Desayuno

 

Yo he viajado poco y tarde a pesar de haber salido de España con pocos años, en ese bautizo de sangre que a los niños gallegos nos dan las abuelas cuando van a comprar toallas a Portugal. Este desconocimiento mío del medio se ha traducido en situaciones ciertamente singulares. En mi luna de miel, por ejemplo, fuimos a parar a un hotel de Filadelfia que yo había reservado con mucho énfasis pues me parecía muy céntrico y hermoso, y resultó ser un hotel de gays para gays con las habituales excepciones catetas. Eso sí, discretamente llevado hasta el punto de que sólo nos enteramos del percal cuando sonó la alarma de incendio en mitad de la noche, abrimos la puerta de nuestra habitación a medio vestir para echar a correr y nos encontramos en el pasillo con el Desfile del Orgullo, al que nos sumamos más por convicción que por miedo a las llamas.

 

Quiero decir que tengo poco mundo y ese poco mundo que tengo tampoco le he asimilado yo muy bien. Por eso siempre procuro estar acompañado en todas partes, pues solo me pierdo o me pierden, y he llegado a desconocer lo que me rodea de una forma tan perfecta que a veces me doy miedo. Esto yo no suelo contarlo cuando me presentan a nadie, pero hay cosas que merecen la pena ser contextualizadas, como la primera vez que me vi atrapado, literalmente, en un desayuno.

 

Pasaba con un amigo unos días en Canarias y aproveché un despertar mínimo a las nueve de la mañana para asomar la cabeza fuera de la habitación y salir por primera vez yo solo de allí. Me entusiasmaba la idea de desayunar y volver a cama, que debería ser por sí mismo el prólogo de la Declaración Universal de los Derechos Humanos. Tenía una resaca imperial y andaba desaliñado, con un bañador mínimo y una camiseta apretada que había metido en la maleta creyendo mía cuando resultó ser de mi hermana. Recorrí descalzo el pasillo y me presenté así en el comedor entre el silencio del tendido, como un morlaco al que se le espera tarde o temprano, y me senté en la primera mesa libre deseando llenar el estómago para volver a mi cuarto a fatigar las horas.

 

Me di cuenta al poco de llevar allí que un matrimonio que había llegado cinco minutos más tarde que yo ya estaba desayunando, y después de un cuarto de hora de impaciencia extrema comprendí que allí  estaba comiendo hasta el último mono, y que todas las mesas rebosaban bacon, huevos y bollería de un modo que me pareció exagerado.
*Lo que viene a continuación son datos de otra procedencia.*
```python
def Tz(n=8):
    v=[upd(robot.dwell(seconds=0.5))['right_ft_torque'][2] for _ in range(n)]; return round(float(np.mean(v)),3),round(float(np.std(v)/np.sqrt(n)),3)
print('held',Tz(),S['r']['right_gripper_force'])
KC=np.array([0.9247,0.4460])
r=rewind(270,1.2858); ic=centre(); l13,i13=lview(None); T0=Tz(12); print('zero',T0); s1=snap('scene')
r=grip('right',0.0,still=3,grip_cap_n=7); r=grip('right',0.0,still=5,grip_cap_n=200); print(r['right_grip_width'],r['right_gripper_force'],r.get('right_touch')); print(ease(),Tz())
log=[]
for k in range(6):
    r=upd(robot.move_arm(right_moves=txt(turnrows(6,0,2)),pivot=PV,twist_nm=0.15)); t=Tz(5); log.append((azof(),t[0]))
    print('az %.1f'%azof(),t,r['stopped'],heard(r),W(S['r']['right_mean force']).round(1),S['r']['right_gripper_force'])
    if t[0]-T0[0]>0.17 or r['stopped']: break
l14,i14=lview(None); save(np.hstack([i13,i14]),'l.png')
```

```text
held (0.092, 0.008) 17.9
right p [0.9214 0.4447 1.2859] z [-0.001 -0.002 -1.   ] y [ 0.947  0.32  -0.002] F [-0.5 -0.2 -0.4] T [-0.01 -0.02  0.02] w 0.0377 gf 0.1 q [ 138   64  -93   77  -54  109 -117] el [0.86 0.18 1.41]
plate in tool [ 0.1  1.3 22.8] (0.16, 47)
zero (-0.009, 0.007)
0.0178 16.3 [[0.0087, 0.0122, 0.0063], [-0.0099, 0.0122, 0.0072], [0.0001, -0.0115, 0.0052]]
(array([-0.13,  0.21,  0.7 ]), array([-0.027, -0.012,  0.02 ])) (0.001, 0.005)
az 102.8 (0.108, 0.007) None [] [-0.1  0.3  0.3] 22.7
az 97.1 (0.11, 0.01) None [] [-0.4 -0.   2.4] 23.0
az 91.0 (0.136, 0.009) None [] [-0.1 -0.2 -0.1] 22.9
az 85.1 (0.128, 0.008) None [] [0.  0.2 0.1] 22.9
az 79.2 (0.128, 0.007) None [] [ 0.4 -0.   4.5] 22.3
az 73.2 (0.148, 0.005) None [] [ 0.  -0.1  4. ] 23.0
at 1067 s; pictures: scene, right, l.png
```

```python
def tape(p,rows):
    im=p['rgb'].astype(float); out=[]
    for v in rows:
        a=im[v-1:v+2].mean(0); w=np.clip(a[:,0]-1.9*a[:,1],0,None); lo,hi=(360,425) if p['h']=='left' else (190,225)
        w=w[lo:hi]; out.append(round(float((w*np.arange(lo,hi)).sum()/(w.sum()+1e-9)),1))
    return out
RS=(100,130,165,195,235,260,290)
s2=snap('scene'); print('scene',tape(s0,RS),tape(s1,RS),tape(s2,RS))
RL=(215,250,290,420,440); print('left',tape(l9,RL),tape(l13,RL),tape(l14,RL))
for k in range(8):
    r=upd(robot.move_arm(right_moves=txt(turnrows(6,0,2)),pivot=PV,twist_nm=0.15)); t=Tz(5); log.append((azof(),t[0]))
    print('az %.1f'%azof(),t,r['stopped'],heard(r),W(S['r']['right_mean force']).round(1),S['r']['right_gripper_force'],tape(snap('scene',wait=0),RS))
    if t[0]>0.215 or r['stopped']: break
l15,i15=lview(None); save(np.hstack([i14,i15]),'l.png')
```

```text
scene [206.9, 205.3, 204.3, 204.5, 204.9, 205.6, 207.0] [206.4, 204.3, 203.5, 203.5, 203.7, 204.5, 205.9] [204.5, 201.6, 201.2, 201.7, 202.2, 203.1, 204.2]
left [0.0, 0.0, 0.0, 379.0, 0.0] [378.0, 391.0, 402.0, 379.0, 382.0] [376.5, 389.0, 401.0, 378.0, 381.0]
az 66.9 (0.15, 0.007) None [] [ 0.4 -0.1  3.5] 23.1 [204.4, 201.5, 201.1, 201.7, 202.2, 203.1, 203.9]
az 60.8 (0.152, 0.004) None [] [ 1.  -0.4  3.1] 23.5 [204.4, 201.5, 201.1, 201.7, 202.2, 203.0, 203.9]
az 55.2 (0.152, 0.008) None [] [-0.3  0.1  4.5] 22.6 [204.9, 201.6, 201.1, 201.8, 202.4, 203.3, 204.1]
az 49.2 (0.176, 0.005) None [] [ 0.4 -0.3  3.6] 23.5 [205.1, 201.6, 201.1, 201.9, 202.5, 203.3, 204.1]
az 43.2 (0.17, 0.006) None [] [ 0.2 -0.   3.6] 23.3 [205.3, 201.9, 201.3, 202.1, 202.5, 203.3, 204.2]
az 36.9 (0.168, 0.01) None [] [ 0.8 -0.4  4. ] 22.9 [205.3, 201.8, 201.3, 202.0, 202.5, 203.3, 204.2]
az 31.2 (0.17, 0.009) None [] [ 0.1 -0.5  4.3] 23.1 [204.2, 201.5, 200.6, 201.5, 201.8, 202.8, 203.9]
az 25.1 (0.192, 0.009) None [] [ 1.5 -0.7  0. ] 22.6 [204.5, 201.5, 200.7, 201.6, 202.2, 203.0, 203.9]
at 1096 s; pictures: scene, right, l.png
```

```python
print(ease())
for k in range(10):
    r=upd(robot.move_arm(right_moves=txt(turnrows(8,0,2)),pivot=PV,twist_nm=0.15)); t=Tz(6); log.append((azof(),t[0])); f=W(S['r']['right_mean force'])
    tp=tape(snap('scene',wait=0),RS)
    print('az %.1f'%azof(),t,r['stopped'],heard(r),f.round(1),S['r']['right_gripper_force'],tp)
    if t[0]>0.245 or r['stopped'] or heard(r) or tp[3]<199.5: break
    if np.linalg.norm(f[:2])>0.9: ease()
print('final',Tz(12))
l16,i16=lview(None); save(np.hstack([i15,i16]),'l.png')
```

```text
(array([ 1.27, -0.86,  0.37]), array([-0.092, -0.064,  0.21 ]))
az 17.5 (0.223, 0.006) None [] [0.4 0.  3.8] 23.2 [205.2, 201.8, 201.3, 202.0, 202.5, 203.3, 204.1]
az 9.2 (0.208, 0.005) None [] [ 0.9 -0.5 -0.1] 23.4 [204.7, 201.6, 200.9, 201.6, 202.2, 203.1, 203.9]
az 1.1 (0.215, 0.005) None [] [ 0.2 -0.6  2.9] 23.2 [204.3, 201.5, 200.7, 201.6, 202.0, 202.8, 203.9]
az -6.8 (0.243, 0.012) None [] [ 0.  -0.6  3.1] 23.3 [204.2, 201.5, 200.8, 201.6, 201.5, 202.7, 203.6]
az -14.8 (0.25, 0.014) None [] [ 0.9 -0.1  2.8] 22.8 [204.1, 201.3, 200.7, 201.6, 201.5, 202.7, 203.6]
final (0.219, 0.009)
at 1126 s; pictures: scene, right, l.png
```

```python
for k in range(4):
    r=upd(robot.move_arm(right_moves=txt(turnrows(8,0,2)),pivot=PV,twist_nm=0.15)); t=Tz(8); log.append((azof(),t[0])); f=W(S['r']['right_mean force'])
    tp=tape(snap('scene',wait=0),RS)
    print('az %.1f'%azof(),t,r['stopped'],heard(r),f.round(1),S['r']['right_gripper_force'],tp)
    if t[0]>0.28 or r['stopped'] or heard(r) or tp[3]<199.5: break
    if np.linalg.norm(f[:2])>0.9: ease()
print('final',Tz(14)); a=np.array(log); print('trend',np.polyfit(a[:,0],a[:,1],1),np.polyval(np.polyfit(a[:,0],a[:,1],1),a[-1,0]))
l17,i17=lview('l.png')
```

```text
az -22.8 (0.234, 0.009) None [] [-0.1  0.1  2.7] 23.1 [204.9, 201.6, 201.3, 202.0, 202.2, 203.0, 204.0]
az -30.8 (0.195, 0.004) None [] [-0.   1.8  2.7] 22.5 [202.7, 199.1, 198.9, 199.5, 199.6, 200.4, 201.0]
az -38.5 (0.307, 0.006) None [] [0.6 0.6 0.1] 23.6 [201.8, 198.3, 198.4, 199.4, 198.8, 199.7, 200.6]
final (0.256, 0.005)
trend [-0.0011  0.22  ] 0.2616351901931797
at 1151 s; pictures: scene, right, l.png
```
Empecé a lanzarle al servicio carraspeos indignados y hasta me permití dejar caer casualmente una cucharilla en el plato en lo que ya me parecía una protesta salida de madre. Pero tuvo que pasar media hora para que estallase en una reacción inolvidable: me levanté de la silla arrastrándola por el suelo en un gesto que hubiera desgraciado para siempre a mi padre de haber escuchado el escándalo, y tan largo era me estiré como una serpiente que emerge del mar mirando a los camareros y dando dos palmadas tan sonoras que no acompañé el “garçon” porque a uno ya le había dicho el día anterior que era de Sanxenxo.

 

La masa se giró entristecida hacia mí, como viéndome venir, y luego regresó lacónicamente a lo suyo. Me senté despacio sin dejar de mirar a un camarero elegido al azar, como si le fuera a partir la cara de un momento a otro, y se vino hacia mí verdaderamente interesado.

 

-¿Puedo ayudarle en algo?

 

-Pues mire, llevo aquí casi media hora y nadie me atiende. 

 

-Tiene allí en aquellas mesas el desayuno a su disposición. Es bufé.

 

“Así que bufé”, repetí. Lo miré muy quedamente pensando que me estaba tomando el pelo, y por el rabillo, inseguro, comprobé que de vez en cuando la gente se levantaba a rellenar su plato con grandes napolitanas de chocolate. “Esto es un all you can eat de manual, qué dice este gilipollas de bufé”, me dije para mis adentros. Y fijé la mirada en silencio en los bollos azucarados mientras pensaba en el daño que hacían esas calorías, y en todas las carnes blandas que se les ponían a los turistas rubios y colorados; alemanes e ingleses en suma, gentes de mal vivir, de mucha cerveza y desayuno continental. Estuve por levantarme a seguir dando palmas para pedirles mesura.

 

“Pues menuda coña”, se me ocurrió decir poniéndome en pie teatralmente mientras tiraba la servilleta a la mesa. Y me fui del comedor haciéndome el digno, negando con la cabeza, hasta doblar la esquina. Ya fuera de la vista de todo el mundo empecé a correr por el pasillo con los ojos llenos de lágrimas, y al entrar en la habitación y cerrar de un portazo hundí la cabeza en la almohada, como tantas veces había visto hacer a las señoritas del siglo XIX, y le dije a mi amigo con la voz quebrada: “No vuelvo a salir de esta habitación en mi puta vida”.